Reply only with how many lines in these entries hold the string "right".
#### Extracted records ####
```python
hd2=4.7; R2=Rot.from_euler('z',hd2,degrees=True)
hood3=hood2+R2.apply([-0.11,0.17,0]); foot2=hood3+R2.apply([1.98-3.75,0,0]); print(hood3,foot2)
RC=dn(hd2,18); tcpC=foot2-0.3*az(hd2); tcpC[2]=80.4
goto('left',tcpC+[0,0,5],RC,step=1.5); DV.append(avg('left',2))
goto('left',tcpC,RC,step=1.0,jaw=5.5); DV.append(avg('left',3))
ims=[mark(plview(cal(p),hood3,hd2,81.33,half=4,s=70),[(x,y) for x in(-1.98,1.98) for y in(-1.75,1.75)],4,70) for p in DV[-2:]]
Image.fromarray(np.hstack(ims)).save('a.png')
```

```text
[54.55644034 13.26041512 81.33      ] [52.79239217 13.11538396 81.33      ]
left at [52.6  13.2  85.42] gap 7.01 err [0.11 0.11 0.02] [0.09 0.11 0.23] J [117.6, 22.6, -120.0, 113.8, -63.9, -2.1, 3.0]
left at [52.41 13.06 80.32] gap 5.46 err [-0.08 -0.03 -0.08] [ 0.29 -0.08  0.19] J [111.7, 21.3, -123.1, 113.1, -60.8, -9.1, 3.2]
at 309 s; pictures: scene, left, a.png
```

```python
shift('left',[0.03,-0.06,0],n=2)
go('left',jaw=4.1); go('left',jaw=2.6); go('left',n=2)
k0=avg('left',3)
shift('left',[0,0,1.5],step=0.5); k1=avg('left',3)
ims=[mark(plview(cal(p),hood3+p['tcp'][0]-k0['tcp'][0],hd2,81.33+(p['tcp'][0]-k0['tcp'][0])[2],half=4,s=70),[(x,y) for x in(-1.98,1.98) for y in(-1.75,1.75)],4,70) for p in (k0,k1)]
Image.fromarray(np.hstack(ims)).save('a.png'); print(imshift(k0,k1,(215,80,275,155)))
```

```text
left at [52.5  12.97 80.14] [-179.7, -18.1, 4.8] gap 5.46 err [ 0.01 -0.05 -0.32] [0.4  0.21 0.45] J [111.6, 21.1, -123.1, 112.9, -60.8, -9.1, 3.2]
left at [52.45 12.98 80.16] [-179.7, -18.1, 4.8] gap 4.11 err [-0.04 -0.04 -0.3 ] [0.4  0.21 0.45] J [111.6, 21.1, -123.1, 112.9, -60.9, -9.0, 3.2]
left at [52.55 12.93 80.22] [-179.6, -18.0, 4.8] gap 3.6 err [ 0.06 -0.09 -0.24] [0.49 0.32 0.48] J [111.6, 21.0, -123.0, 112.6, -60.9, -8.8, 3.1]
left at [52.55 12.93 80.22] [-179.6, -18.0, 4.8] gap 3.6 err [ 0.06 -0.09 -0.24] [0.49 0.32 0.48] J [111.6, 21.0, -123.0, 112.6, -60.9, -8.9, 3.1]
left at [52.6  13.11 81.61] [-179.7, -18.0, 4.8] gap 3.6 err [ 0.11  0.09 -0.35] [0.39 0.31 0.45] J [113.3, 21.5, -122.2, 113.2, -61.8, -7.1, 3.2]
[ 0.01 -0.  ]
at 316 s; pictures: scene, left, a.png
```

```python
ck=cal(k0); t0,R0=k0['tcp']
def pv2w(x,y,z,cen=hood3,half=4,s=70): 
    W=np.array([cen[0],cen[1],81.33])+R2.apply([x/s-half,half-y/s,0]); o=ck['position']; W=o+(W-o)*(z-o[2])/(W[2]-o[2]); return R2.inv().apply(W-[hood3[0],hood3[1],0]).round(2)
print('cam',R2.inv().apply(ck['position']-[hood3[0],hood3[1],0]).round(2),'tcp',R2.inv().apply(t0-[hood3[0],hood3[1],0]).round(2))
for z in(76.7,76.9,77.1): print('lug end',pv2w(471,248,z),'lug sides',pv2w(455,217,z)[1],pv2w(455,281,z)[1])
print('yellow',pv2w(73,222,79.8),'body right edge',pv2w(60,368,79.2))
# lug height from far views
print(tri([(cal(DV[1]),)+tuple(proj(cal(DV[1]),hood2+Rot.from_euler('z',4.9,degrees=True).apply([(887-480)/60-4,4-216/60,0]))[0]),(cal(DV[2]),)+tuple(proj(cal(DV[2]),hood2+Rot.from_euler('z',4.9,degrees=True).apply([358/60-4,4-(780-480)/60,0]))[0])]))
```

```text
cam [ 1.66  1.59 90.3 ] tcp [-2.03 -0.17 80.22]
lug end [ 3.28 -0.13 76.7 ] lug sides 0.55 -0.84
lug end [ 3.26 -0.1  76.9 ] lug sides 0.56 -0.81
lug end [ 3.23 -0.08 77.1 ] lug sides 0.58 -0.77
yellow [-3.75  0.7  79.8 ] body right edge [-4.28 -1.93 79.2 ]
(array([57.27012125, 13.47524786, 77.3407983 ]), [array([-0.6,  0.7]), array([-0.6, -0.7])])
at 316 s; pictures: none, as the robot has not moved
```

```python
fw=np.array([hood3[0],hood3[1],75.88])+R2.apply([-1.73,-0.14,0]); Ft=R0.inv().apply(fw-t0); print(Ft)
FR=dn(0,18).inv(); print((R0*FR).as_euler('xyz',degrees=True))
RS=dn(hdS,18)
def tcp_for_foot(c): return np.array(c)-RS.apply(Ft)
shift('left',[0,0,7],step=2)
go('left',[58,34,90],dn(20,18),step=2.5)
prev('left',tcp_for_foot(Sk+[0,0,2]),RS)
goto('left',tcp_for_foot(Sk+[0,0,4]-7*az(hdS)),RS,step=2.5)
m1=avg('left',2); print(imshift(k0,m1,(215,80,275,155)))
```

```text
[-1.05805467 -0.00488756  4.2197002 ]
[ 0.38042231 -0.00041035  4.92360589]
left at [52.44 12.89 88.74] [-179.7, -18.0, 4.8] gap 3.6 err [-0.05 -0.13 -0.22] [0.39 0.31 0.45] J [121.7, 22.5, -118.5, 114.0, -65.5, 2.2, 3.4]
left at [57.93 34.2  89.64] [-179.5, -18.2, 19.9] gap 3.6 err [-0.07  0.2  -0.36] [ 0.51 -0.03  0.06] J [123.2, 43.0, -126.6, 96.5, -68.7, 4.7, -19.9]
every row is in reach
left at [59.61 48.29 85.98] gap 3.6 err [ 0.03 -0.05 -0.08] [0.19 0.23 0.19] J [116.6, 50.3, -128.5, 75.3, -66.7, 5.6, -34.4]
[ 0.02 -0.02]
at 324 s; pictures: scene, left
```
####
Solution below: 2